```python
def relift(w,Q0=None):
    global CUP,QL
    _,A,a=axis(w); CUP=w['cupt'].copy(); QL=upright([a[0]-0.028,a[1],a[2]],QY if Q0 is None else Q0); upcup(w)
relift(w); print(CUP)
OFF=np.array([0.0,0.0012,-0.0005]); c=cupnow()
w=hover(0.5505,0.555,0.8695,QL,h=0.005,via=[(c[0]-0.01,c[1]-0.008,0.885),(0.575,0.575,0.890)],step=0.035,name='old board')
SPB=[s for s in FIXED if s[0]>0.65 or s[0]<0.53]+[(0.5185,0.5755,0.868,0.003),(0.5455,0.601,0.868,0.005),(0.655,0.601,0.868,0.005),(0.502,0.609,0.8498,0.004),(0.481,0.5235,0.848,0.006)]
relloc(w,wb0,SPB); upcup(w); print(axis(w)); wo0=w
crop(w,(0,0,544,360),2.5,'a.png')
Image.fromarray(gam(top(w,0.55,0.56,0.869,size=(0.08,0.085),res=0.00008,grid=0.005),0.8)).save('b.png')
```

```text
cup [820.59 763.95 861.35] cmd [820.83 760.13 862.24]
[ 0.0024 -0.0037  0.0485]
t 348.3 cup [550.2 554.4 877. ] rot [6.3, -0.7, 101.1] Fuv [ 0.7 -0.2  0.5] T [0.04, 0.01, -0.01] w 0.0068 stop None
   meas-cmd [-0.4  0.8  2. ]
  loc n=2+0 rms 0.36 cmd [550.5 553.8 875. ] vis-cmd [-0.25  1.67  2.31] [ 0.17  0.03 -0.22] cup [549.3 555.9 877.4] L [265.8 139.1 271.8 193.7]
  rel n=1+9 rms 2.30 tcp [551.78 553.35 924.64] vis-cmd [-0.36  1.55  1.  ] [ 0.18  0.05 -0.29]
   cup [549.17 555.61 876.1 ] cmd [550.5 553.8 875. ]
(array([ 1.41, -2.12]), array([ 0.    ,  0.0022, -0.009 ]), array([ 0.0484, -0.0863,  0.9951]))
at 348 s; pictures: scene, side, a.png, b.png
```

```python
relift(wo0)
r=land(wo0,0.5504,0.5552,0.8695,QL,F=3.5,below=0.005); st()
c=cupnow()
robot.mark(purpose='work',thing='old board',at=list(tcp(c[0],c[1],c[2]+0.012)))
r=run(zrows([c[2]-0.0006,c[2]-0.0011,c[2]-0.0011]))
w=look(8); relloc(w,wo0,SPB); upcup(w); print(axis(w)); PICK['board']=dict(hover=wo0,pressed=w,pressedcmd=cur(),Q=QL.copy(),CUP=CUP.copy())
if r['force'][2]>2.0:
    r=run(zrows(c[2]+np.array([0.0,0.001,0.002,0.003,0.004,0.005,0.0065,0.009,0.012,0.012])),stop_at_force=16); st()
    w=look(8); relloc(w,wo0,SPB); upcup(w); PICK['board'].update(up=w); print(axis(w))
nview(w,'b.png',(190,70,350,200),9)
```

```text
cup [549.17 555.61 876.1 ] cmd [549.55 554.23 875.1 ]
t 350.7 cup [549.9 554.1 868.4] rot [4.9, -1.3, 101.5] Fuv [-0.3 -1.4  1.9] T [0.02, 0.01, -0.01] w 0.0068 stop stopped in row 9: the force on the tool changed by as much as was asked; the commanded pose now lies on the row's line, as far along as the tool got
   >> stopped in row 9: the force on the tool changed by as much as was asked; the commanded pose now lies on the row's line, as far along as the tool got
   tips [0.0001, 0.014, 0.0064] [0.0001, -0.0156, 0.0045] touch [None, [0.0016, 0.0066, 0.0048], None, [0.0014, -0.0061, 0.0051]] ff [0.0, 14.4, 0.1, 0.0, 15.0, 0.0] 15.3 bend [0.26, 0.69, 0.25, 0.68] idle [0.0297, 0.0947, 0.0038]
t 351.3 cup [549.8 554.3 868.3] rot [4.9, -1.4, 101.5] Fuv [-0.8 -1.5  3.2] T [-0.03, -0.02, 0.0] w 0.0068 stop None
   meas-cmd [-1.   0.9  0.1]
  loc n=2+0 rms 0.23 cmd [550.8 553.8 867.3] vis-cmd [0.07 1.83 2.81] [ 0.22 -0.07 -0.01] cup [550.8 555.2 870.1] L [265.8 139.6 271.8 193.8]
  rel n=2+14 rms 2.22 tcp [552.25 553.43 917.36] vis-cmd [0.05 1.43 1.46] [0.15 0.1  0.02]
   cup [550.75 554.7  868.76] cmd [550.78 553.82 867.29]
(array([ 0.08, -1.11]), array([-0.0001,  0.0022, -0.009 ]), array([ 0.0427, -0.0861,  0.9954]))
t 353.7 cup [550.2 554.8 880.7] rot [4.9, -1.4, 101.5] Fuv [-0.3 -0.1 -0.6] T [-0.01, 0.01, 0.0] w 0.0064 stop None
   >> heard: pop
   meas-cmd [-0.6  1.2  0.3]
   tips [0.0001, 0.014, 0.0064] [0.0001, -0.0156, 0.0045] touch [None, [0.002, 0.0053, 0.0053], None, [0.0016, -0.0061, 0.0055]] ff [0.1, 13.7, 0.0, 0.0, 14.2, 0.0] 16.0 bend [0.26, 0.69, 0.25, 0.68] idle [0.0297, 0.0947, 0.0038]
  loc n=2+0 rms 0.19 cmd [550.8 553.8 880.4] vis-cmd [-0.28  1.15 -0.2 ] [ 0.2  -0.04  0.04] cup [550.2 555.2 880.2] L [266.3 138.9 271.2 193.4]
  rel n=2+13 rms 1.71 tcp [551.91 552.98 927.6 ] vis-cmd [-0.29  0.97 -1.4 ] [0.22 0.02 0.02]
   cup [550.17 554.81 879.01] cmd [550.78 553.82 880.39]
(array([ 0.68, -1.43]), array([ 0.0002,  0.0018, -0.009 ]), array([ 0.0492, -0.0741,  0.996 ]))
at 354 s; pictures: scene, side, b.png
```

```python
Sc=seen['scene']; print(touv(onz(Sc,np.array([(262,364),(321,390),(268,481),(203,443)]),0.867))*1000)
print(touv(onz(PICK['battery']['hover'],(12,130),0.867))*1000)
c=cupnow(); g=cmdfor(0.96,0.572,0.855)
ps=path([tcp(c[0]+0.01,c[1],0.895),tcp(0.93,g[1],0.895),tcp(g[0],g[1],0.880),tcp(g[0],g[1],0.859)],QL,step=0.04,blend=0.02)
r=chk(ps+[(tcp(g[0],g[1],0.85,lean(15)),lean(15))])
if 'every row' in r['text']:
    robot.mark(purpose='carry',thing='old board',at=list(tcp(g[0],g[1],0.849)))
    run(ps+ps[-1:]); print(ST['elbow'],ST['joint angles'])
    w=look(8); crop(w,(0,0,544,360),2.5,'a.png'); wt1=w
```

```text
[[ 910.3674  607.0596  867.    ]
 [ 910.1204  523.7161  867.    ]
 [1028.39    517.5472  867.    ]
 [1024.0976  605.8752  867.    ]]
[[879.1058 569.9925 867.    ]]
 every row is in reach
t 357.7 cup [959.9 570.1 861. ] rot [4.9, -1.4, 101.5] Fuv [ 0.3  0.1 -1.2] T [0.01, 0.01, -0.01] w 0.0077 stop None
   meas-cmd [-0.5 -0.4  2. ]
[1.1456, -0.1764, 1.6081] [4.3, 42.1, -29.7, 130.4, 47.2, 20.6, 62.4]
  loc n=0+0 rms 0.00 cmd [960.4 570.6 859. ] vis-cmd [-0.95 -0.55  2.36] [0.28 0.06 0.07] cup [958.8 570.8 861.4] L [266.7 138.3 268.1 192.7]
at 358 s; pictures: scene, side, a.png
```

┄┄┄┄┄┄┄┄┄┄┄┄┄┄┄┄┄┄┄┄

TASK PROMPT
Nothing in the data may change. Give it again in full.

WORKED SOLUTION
```python
def relift(w,Q0=None):
    global CUP,QL
    _,A,a=axis(w); CUP=w['cupt'].copy(); QL=upright([a[0]-0.028,a[1],a[2]],QY if Q0 is None else Q0); upcup(w)
relift(w); print(CUP)
OFF=np.array([0.0,0.0012,-0.0005]); c=cupnow()
w=hover(0.5505,0.555,0.8695,QL,h=0.005,via=[(c[0]-0.01,c[1]-0.008,0.885),(0.575,0.575,0.890)],step=0.035,name='old board')
SPB=[s for s in FIXED if s[0]>0.65 or s[0]<0.53]+[(0.5185,0.5755,0.868,0.003),(0.5455,0.601,0.868,0.005),(0.655,0.601,0.868,0.005),(0.502,0.609,0.8498,0.004),(0.481,0.5235,0.848,0.006)]
relloc(w,wb0,SPB); upcup(w); print(axis(w)); wo0=w
crop(w,(0,0,544,360),2.5,'a.png')
Image.fromarray(gam(top(w,0.55,0.56,0.869,size=(0.08,0.085),res=0.00008,grid=0.005),0.8)).save('b.png')
```

```text
cup [820.59 763.95 861.35] cmd [820.83 760.13 862.24]
[ 0.0024 -0.0037  0.0485]
t 348.3 cup [550.2 554.4 877. ] rot [6.3, -0.7, 101.1] Fuv [ 0.7 -0.2  0.5] T [0.04, 0.01, -0.01] w 0.0068 stop None
   meas-cmd [-0.4  0.8  2. ]
  loc n=2+0 rms 0.36 cmd [550.5 553.8 875. ] vis-cmd [-0.25  1.67  2.31] [ 0.17  0.03 -0.22] cup [549.3 555.9 877.4] L [265.8 139.1 271.8 193.7]
  rel n=1+9 rms 2.30 tcp [551.78 553.35 924.64] vis-cmd [-0.36  1.55  1.  ] [ 0.18  0.05 -0.29]
   cup [549.17 555.61 876.1 ] cmd [550.5 553.8 875. ]
(array([ 1.41, -2.12]), array([ 0.    ,  0.0022, -0.009 ]), array([ 0.0484, -0.0863,  0.9951]))
at 348 s; pictures: scene, side, a.png, b.png
```

```python
relift(wo0)
r=land(wo0,0.5504,0.5552,0.8695,QL,F=3.5,below=0.005); st()
c=cupnow()
robot.mark(purpose='work',thing='old board',at=list(tcp(c[0],c[1],c[2]+0.012)))
r=run(zrows([c[2]-0.0006,c[2]-0.0011,c[2]-0.0011]))
w=look(8); relloc(w,wo0,SPB); upcup(w); print(axis(w)); PICK['board']=dict(hover=wo0,pressed=w,pressedcmd=cur(),Q=QL.copy(),CUP=CUP.copy())
if r['force'][2]>2.0:
    r=run(zrows(c[2]+np.array([0.0,0.001,0.002,0.003,0.004,0.005,0.0065,0.009,0.012,0.012])),stop_at_force=16); st()
    w=look(8); relloc(w,wo0,SPB); upcup(w); PICK['board'].update(up=w); print(axis(w))
nview(w,'b.png',(190,70,350,200),9)
```

```text
cup [549.17 555.61 876.1 ] cmd [549.55 554.23 875.1 ]
t 350.7 cup [549.9 554.1 868.4] rot [4.9, -1.3, 101.5] Fuv [-0.3 -1.4  1.9] T [0.02, 0.01, -0.01] w 0.0068 stop stopped in row 9: the force on the tool changed by as much as was asked; the commanded pose now lies on the row's line, as far along as the tool got
   >> stopped in row 9: the force on the tool changed by as much as was asked; the commanded pose now lies on the row's line, as far along as the tool got
   tips [0.0001, 0.014, 0.0064] [0.0001, -0.0156, 0.0045] touch [None, [0.0016, 0.0066, 0.0048], None, [0.0014, -0.0061, 0.0051]] ff [0.0, 14.4, 0.1, 0.0, 15.0, 0.0] 15.3 bend [0.26, 0.69, 0.25, 0.68] idle [0.0297, 0.0947, 0.0038]
t 351.3 cup [549.8 554.3 868.3] rot [4.9, -1.4, 101.5] Fuv [-0.8 -1.5  3.2] T [-0.03, -0.02, 0.0] w 0.0068 stop None
   meas-cmd [-1.   0.9  0.1]
  loc n=2+0 rms 0.23 cmd [550.8 553.8 867.3] vis-cmd [0.07 1.83 2.81] [ 0.22 -0.07 -0.01] cup [550.8 555.2 870.1] L [265.8 139.6 271.8 193.8]
  rel n=2+14 rms 2.22 tcp [552.25 553.43 917.36] vis-cmd [0.05 1.43 1.46] [0.15 0.1  0.02]
   cup [550.75 554.7  868.76] cmd [550.78 553.82 867.29]
(array([ 0.08, -1.11]), array([-0.0001,  0.0022, -0.009 ]), array([ 0.0427, -0.0861,  0.9954]))
t 353.7 cup [550.2 554.8 880.7] rot [4.9, -1.4, 101.5] Fuv [-0.3 -0.1 -0.6] T [-0.01, 0.01, 0.0] w 0.0064 stop None
   >> heard: pop
   meas-cmd [-0.6  1.2  0.3]
   tips [0.0001, 0.014, 0.0064] [0.0001, -0.0156, 0.0045] touch [None, [0.002, 0.0053, 0.0053], None, [0.0016, -0.0061, 0.0055]] ff [0.1, 13.7, 0.0, 0.0, 14.2, 0.0] 16.0 bend [0.26, 0.69, 0.25, 0.68] idle [0.0297, 0.0947, 0.0038]
  loc n=2+0 rms 0.19 cmd [550.8 553.8 880.4] vis-cmd [-0.28  1.15 -0.2 ] [ 0.2  -0.04  0.04] cup [550.2 555.2 880.2] L [266.3 138.9 271.2 193.4]
  rel n=2+13 rms 1.71 tcp [551.91 552.98 927.6 ] vis-cmd [-0.29  0.97 -1.4 ] [0.22 0.02 0.02]
   cup [550.17 554.81 879.01] cmd [550.78 553.82 880.39]
(array([ 0.68, -1.43]), array([ 0.0002,  0.0018, -0.009 ]), array([ 0.0492, -0.0741,  0.996 ]))
at 354 s; pictures: scene, side, b.png
```

```python
Sc=seen['scene']; print(touv(onz(Sc,np.array([(262,364),(321,390),(268,481),(203,443)]),0.867))*1000)
print(touv(onz(PICK['battery']['hover'],(12,130),0.867))*1000)
c=cupnow(); g=cmdfor(0.96,0.572,0.855)
ps=path([tcp(c[0]+0.01,c[1],0.895),tcp(0.93,g[1],0.895),tcp(g[0],g[1],0.880),tcp(g[0],g[1],0.859)],QL,step=0.04,blend=0.02)
r=chk(ps+[(tcp(g[0],g[1],0.85,lean(15)),lean(15))])
if 'every row' in r['text']:
    robot.mark(purpose='carry',thing='old board',at=list(tcp(g[0],g[1],0.849)))
    run(ps+ps[-1:]); print(ST['elbow'],ST['joint angles'])
    w=look(8); crop(w,(0,0,544,360),2.5,'a.png'); wt1=w
```

```text
[[ 910.3674  607.0596  867.    ]
 [ 910.1204  523.7161  867.    ]
 [1028.39    517.5472  867.    ]
 [1024.0976  605.8752  867.    ]]
[[879.1058 569.9925 867.    ]]
 every row is in reach
t 357.7 cup [959.9 570.1 861. ] rot [4.9, -1.4, 101.5] Fuv [ 0.3  0.1 -1.2] T [0.01, 0.01, -0.01] w 0.0077 stop None
   meas-cmd [-0.5 -0.4  2. ]
[1.1456, -0.1764, 1.6081] [4.3, 42.1, -29.7, 130.4, 47.2, 20.6, 62.4]
  loc n=0+0 rms 0.00 cmd [960.4 570.6 859. ] vis-cmd [-0.95 -0.55  2.36] [0.28 0.06 0.07] cup [958.8 570.8 861.4] L [266.7 138.3 268.1 192.7]
at 358 s; pictures: scene, side, a.png
```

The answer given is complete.